Una tarde la tía Rosa miró a su hermana como recién pulida, todavía brillante por alguna razón que ella no podía imaginar. Durante horas oyó cada una de sus palabras tratando de intuir de dónde venían. No adivinó. Sólo supo que esa noche su hermana fue menos brusca con ella. Se portó como si al fin le perdonara su vocación de rezos y guisos, como si ya no fuera a reírse nunca de su irredenta soltería, de su necedad catequística, de su aburrida devoción por la virgen del Carmen.

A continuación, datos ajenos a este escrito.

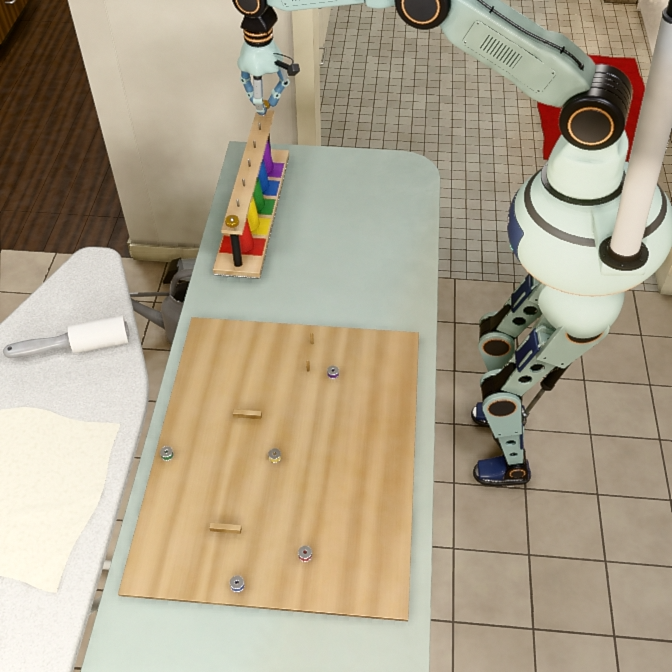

Así que se fue a dormir en paz después de repetir el rosario y sopear galletitas de manteca en leche con chocolate.
Quién sabe cómo sería su primer sueño esa noche. Si alguien la hubiera visto, regordeta y sonriente dentro de su camisón, la habría comparado con una niña menor de cinco años. Sin embargo, a la cabeza rizada de tía Rosa entró aquella noche un sueño insospechado.

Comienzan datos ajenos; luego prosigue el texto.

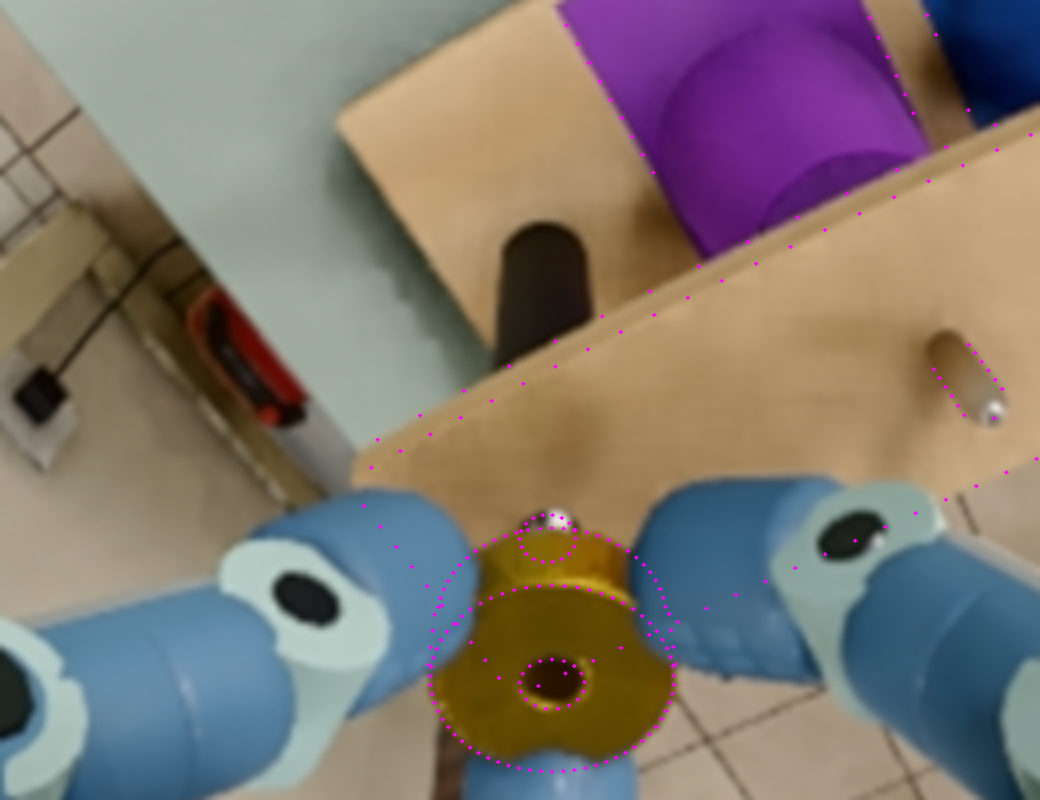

Soñó que su hermana se iba a un baile de disfraces, que salía sin hacer ruido y regresaba en el centro de una alharaca. Era el aliento de una comparsa de hombres que se reían con ella, sin más quehacer que acompañar la felicidad que le rodaba por todo el cuerpo. La muy dichosa se quitaba y se ponía una máscara de esas que hacen en Venecia, una de muchos colores con la luna en la punta de la cabeza y la boca delirante. De pronto empezó a bailar frente a la tía Rosa que, sentada en el sillón principal de la sala, dejó de comer galletas. Tal era la maravilla que había entrado en su casa.
Su hermana levantaba las piernas para bailar un cancán que los demás tarareaban, pero en lugar de los calzones y los encajes de las cancaneras, ella llevaba una falda diminuta que subía complacida enseñando sus piernas duras y su pubis cambiado de lugar. Porque sobre el sitio en el que está el pubis, ella se había pintado una decoración de hojas amarillas, verdes, moradas que palpitaban como si estuviera en el centro del mundo y arriba de una pierna, brillante y esponjado, iba el mechón de pelo de su pubis: viajero y libre como todo en ella.

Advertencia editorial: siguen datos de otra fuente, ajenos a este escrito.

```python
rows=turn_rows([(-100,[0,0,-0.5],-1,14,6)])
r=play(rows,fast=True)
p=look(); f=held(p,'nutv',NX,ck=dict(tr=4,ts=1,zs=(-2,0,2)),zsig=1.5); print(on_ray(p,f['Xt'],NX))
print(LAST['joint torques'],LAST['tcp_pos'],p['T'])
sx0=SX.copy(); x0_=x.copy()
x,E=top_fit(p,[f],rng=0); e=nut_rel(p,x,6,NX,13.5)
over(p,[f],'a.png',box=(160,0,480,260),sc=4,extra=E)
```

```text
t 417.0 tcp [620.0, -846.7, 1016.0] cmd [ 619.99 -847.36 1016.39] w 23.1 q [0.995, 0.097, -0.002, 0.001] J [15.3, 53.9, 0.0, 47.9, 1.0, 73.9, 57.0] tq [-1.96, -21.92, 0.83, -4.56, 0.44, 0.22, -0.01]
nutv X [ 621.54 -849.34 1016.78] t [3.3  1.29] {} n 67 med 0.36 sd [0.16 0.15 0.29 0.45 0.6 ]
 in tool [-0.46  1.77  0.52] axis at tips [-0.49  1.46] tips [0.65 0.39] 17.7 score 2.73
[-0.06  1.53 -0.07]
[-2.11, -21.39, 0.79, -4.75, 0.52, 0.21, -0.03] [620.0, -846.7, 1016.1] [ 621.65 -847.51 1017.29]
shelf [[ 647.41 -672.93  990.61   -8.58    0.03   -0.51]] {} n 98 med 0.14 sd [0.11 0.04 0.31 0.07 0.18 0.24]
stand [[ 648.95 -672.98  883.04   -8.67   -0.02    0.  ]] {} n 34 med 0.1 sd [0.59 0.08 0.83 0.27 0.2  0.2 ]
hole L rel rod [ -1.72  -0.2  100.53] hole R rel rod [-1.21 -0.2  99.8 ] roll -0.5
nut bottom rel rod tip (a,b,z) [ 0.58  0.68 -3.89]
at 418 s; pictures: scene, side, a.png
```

Al día siguiente, la tía Rosa miró a su hermana como si la viera por primera vez.
—Creo que te estoy entendiendo —le dijo.
—Amén —contestó la hermana, acercando a ella su cara brillante, para darle un beso de los que regalan las mujeres enamoradas porque ya no les caben bajo la ropa.
—Amén —dijo Rosa, y se puso a brincar su propio sueño.